Microwave-assisted Synthesis Of Tanshinone-imidazole Derivatives And Its Antitumor Mechanism

Tanshinone IIA(Tan IIA), one of extracts derived from the root of Traditional Chinese Medicine Danshen, possesses antitumor activity, antioxidant, anti-aging,preventing myocardial ischemia and myocardial infarction properties. However,tanshinone IIA possesses low the antitumor activity, poor water solubility and poor stability, both of which restrict its further development.Chemical modification of bioactive natural products is a kind of important way to develop new drugs. In order to get higher efficiency and less side effects of antitumor compounds, the C-ring structure of tanshinone IIA was chemically modified with various aldehydes to introduce imidazole group. In this paper,twenty-five tanshinone-imidazole compounds were synthesized and characterized by ESI-MS, NMR and X-ray crystal diffraction. And their antitumor activities and mechanism were preliminarily studied.The results of this study were shown as following:(1) Microwave-assisted synthesis technology was so efficiently and worked at a high rate of speed that twenty-five tanshinone IIA-imidazoles derivative were synthesized.

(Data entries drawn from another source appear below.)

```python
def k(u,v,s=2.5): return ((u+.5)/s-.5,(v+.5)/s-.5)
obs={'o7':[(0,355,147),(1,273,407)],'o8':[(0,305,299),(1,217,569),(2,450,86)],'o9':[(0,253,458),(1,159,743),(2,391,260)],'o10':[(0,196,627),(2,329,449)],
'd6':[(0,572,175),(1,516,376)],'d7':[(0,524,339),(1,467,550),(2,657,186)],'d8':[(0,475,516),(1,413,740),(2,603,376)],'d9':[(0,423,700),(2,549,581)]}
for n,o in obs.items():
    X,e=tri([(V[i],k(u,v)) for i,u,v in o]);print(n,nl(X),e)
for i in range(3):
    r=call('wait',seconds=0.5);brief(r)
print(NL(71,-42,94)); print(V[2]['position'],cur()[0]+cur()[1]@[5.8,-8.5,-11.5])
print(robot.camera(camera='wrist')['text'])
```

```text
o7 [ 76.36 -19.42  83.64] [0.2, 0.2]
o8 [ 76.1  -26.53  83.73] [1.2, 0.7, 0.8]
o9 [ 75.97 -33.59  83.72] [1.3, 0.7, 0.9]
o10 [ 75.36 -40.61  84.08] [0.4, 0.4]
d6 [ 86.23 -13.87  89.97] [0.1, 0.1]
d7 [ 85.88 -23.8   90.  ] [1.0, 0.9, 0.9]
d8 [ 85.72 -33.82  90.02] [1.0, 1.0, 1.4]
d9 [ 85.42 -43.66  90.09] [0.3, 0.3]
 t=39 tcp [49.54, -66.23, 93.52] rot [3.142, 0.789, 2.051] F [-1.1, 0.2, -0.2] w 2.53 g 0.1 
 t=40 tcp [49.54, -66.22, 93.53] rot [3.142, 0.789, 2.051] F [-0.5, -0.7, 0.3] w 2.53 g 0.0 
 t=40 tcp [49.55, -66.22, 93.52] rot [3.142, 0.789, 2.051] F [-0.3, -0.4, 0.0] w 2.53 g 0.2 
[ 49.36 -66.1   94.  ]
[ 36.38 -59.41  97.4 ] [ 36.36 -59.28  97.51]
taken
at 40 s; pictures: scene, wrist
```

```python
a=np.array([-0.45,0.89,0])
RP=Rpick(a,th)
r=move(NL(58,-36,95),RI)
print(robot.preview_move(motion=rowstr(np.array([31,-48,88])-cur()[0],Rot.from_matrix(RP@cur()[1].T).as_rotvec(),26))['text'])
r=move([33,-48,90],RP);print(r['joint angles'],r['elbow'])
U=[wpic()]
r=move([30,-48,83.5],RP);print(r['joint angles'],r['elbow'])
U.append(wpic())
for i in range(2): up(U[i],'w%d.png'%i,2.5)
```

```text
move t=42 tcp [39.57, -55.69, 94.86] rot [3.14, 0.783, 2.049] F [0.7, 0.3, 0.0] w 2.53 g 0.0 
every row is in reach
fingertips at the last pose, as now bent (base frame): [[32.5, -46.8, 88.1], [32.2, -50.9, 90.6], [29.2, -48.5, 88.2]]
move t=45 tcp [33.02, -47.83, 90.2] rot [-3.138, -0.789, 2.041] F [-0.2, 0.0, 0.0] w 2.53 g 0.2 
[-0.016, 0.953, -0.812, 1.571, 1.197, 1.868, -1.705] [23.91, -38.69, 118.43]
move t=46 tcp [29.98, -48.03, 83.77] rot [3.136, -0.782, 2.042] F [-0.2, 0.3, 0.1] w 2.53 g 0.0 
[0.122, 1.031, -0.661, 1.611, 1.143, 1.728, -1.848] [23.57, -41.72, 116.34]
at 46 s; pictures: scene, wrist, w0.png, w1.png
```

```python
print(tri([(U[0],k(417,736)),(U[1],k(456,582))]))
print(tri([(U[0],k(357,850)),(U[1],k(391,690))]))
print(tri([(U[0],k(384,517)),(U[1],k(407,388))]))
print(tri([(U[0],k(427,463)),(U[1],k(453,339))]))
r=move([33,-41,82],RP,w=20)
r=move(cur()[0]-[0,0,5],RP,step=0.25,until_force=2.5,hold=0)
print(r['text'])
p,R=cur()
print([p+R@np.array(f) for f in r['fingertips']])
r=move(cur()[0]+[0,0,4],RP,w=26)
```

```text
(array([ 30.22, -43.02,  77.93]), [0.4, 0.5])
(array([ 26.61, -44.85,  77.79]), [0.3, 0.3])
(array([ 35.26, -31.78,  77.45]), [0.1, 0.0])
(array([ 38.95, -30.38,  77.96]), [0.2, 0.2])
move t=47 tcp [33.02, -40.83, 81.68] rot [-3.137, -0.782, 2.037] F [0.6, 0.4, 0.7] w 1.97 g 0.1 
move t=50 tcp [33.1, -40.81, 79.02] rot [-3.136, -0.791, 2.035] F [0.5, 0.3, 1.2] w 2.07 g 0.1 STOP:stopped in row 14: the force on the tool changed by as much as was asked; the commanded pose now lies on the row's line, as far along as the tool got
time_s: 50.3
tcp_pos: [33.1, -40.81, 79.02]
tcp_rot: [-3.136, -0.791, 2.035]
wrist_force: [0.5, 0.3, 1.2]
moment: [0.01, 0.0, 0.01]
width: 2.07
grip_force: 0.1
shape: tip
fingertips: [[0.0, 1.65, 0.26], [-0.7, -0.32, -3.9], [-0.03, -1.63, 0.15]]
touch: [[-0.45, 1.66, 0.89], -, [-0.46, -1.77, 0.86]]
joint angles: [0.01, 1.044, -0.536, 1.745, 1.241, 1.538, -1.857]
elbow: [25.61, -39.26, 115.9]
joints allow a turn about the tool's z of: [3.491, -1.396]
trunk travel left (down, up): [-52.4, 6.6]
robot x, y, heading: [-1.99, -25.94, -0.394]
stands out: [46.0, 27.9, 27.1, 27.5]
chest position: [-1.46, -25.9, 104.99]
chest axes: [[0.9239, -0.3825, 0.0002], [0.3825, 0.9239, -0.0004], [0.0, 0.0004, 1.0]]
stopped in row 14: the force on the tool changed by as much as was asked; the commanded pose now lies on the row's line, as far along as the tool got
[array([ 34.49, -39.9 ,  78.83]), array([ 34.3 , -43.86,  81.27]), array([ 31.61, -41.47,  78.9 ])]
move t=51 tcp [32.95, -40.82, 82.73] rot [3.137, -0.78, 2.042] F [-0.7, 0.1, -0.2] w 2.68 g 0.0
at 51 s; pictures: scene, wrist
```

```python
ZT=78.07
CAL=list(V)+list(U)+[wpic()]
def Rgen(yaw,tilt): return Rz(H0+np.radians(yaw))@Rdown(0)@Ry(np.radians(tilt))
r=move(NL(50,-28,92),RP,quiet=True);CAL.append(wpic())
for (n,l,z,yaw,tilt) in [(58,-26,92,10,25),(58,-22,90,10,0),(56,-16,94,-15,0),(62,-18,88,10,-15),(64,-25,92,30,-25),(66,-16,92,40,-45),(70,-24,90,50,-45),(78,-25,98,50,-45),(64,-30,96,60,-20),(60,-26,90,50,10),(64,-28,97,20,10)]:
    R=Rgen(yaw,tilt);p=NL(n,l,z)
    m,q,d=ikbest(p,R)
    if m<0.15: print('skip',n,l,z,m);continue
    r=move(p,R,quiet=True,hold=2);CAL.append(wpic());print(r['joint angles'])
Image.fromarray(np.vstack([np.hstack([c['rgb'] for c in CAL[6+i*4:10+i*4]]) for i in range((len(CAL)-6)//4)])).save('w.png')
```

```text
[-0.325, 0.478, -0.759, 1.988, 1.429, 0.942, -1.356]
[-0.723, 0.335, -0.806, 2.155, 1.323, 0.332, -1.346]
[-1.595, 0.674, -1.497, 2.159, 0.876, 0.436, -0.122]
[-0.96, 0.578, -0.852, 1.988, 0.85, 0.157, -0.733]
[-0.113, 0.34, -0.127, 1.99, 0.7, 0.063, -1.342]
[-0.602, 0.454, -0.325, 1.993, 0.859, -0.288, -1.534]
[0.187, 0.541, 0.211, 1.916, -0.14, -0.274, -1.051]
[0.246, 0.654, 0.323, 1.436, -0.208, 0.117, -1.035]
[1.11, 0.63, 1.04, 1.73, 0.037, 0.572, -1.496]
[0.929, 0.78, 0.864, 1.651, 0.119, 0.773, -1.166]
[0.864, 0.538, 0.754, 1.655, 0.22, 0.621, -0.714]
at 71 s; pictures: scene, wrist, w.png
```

Furthermore, the structure of tanshinone IIA-imidazoles derivatives were characterized by ESI-MS, NMR and single-crystal X-ray diffraction.(2) The anticancer activities of tanshinone IIA-imidazoles derivatives towards different tumor cells have been screened by MTT assay, with pirarubicin as positive comparison. The results showed that most of tanshinone IIA-imidazoles derivativesshowed potent growth-inhibitory effects on different tumor cells such as MDA-MB-231, HeLa and HepG2. And the anticancer activities of tanshinone IIA-imidazoles derivatives improved significantly as compared with those of tanshinone IIA. In addition, the structure-activity relationship for the anticancer activity of tanshinone IIA-imidazoles derivatives was studied, and the results indicated that the electron donating group substituted derivatives exhibit better anticancer activity than the electron attracting group substituted derivatives,meanwhile, the group in ortho and para position made more contribution than meta position for anticancer activity.(3) Cell biology techniques were utilized to study mechanism antitumor of tanshinone IIA-imidazoles derivatives. The results suggested that tanshinone IIA-imidazoles derivatives induced MDA-MB-231 cell cycle arrest in S phase and inhibit tumor cell metastasis, leading to tumor cell death.